I talked above about the importance of understanding all stakeholders’ needs. Two things we’ve started doing at Qonto to improve this, is to involve the Product & Strategy Legal team 

  1. from the very beginning of RFP (Request for Proposal) processes to select a partner for a new feature and 
  2. ensuring that we participate in the Value Analysis (VA) and Value Engineering (VE) phase (the terms we use at Qonto for the work done by Product and Tech to scope and size a project). 

These two steps are in their early phases but they are quite powerful ways to ensure that legal risk is identified and addressed early on and contractual commitments are in sync with the product you’re building, to avoid causing issues at a later stage.

Build a social bond

Another key to understanding all stakeholders’ needs and indeed a key to succeeding in building value as a Legal team full stop, is building trust with your colleagues. I find it’s really important (and fun!) to be sociable, to get to know your colleagues and take the time to have coffee/lunch/drinks with them. The combination of shared personal experiences and then living through intense projects at a hyper growth startup like Qonto provides an extremely powerful working relationship.

You need to ‘get’ the business goals

Finally, being attuned to your company’s wider business goals will allow you to place the projects you work on a context and understand when and where to focus your efforts. Practically for me, this means regular discussions with our VP Legal who sits on the executive committee as well as regular check-ins with our VP Strategy and Product team leads to ensure that I have the global picture to inform my work. It also means analysing the business case created for each product/feature and noting down in my weekly Notion page where I organise my ongoing projects, which initiative each project belongs to (as a business, we have Qonto-wide initiatives that provide our roadmap for the next quarter(s)) and how high a priority it is for the business (we love emojis at Qonto, so this is typically denoted with 1, 2 or 3 flames!).

How do you measure success? How do you learn from failure? 

To measure success, we track the product/feature uptake and upsell (if relevant) after release. We then work out based on that if it has hit our needs and also whether it changes the metrics for revenue and acquisition that we had set in the business case at the start of the feature. Based on user feedback, we can also work out if the product has been a success and/or if there are additional features we could add to it that would increase its success even more.

At Qonto, analysing our successes as well as our failures is an essential part of the Qonto Way - the philosophy that underpins our business. This philosophy is based on the Toyota Production System that many people may be familiar with from books such as The Lean Startup, but it adapts those principles to our specific needs. One of the elements of the Toyota and Qonto Way philosophy that I really like is kaizen (continuous improvement), the idea that each past experience should be a guide for how to do that same thing better in the future.
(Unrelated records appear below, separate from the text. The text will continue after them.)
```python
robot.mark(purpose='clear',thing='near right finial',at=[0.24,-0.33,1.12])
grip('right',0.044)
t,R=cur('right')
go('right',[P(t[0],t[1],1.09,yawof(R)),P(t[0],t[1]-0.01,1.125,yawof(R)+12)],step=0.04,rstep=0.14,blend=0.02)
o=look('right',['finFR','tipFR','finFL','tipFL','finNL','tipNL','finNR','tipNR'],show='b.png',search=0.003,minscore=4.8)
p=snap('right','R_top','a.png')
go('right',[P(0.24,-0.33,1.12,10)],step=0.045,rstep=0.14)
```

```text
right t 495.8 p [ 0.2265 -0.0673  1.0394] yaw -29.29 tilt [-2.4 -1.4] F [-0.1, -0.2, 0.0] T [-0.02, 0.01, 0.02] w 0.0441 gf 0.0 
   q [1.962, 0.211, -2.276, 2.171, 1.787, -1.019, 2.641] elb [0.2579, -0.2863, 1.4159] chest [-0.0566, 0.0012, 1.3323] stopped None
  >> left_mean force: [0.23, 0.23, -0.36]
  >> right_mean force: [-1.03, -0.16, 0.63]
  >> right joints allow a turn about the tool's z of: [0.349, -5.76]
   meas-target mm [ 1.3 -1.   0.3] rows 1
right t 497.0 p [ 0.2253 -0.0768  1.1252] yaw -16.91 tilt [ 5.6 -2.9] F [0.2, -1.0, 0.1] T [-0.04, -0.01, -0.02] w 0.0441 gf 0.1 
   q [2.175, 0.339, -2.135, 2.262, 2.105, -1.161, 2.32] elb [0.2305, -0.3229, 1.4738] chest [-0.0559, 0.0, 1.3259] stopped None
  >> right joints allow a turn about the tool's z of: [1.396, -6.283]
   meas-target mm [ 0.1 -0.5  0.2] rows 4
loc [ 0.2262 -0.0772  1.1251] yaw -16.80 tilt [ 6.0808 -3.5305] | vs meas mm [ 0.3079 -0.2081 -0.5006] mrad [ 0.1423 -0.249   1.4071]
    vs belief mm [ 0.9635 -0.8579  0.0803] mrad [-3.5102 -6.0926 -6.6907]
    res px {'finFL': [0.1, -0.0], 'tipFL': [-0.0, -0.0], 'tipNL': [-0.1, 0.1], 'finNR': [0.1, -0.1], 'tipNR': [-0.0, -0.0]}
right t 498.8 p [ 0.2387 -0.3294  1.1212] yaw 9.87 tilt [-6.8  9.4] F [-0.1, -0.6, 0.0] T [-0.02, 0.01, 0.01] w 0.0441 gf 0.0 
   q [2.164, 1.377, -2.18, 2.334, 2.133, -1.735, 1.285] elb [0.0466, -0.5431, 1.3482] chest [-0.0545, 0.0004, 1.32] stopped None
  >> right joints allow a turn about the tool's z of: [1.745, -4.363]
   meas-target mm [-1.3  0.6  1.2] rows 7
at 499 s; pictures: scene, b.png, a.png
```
More concretely, when we’ve had a failure, we hold a PDCA meeting. PDCA stands for Plan, Do, Check, Act and aims at identifying the root causes of what went wrong so we can create steps to mitigate or avoid this going forward. There are many other elements to the Qonto Way but I’ll stop there. It’s been a surprisingly effective tool for our team to increase both our productivity and our quality and, crucially, helps all teams scale at the same speed during our rapid growth trajectory.

That’s it for now. I hope you found this article useful and that it’s given you some new inspiration for how to  add value in Product Legal.